I head back to SF tomorrow. Yep. It's that time...good ole' scans and treatment again. Boy those 3 months creep up fast! This time though I have the priviledge of attending the MRF 'Wings of Hope' Gala on Thurs night with my parents and my sister. That should be a great event. I'm most excited to see some of my other 'molemates' or melanoma friends and to meet and hear others stories. Always inspiring and hopeful!
Last week, the event planners asked me to speak for a few minutes on behalf of the Courage Award recipients at the gala. I agreed, thinking that I could just use one of my other speeches that I have delivered in the past. Then after finding out what they wanted, I quickly realized that I would probably need to write a WHOLE NEW speech! Yay. ;)
I am grateful that my scans are the day after the Gala though. That keeps my mind distracted with the gala and not focused on the whole scan-anxiety. I do have to say that I am quite nervous for these scans. I'm not really sure why. You would think that the longer you get into remission, the more comfortable you would get. Nope. Not with melanoma. I know how evil and sneaky this disease can be and how quickly life can change again...
My insurance is still being lame.
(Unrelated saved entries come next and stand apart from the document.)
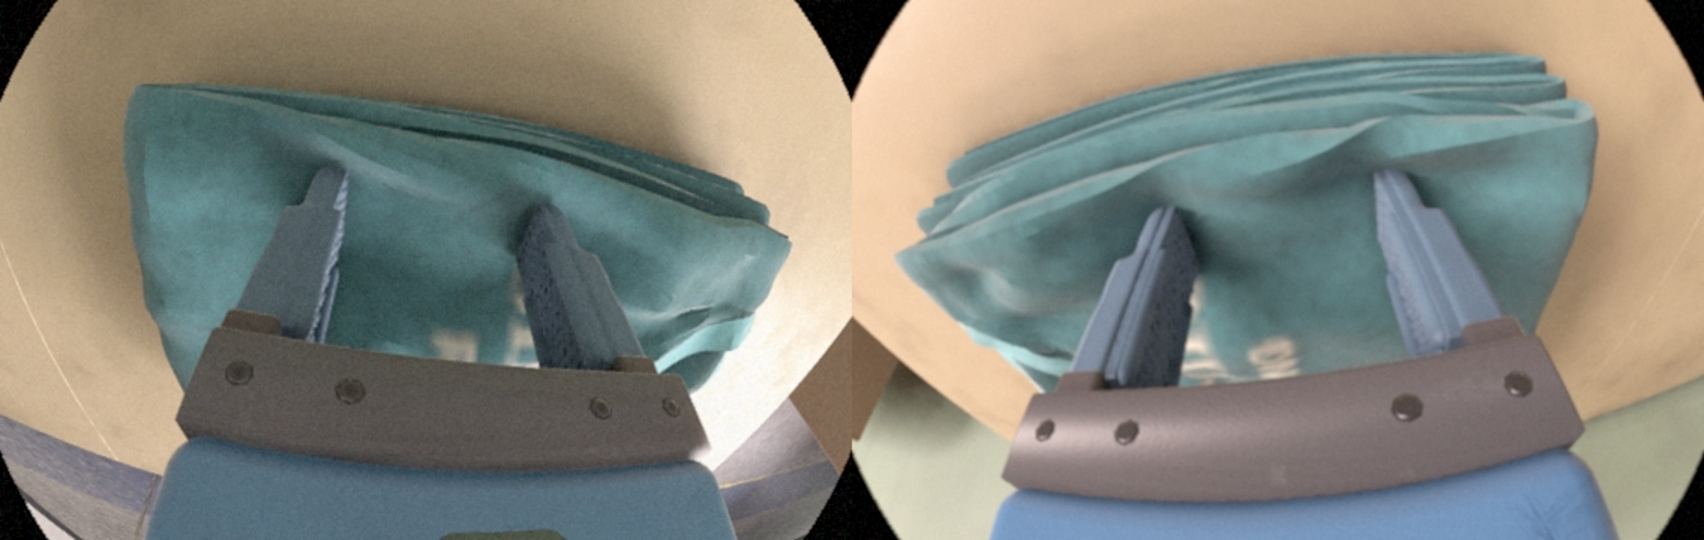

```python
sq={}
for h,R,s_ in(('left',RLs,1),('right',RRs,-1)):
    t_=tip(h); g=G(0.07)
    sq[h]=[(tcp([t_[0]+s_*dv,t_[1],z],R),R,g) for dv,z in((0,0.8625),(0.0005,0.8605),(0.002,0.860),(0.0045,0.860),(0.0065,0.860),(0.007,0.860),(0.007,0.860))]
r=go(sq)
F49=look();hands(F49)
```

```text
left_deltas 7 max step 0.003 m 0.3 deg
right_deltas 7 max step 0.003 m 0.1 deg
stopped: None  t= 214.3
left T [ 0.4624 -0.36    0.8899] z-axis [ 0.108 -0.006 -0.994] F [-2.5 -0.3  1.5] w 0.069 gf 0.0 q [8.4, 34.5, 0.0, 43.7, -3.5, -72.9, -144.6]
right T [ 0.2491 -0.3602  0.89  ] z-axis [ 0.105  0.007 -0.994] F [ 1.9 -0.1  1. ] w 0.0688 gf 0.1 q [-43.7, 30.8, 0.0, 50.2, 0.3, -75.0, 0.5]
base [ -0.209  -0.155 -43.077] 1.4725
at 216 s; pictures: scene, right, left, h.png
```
They denied the appeal for radiation treatment twice now, so the next step is for me to stand in front of the Membership Rights Panel and plead my case. Fun times. That would mean that I would have to go there, which is in OREGON. I definitely don't want to give up on this, but I really just need to talk to my doc to determine the next best steps.
So...wish me luck and let's cross our fingers that I don't stumble on my words giving my speech Thurs night and have good results Friday!
Until then...I'm going to concentrate on being STRONG and taking lots of deep BREATHS!